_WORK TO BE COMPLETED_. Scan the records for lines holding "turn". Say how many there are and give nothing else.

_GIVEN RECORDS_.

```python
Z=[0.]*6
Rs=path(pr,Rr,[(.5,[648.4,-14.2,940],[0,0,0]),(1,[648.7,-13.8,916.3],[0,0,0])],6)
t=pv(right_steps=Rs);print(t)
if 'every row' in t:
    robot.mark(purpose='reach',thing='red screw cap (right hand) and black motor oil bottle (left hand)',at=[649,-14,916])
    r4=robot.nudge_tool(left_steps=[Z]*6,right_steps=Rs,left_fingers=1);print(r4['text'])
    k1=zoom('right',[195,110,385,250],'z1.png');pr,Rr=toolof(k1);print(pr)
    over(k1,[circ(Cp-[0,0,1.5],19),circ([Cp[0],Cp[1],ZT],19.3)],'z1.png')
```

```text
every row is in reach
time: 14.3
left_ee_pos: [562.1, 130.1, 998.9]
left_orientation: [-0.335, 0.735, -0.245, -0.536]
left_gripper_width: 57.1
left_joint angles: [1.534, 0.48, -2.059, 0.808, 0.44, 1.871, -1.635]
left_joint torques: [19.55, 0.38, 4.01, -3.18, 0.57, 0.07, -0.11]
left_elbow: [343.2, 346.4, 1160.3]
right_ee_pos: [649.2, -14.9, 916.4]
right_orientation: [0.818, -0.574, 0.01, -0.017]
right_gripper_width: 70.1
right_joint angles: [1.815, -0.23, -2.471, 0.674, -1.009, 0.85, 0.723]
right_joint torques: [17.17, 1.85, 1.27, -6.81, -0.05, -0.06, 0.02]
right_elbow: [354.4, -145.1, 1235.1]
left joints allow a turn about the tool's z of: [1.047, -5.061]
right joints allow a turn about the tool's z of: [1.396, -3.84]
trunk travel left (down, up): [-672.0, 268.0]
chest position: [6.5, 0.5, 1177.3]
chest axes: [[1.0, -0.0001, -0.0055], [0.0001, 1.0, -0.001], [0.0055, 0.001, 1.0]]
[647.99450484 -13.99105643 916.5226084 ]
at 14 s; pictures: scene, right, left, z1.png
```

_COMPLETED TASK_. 2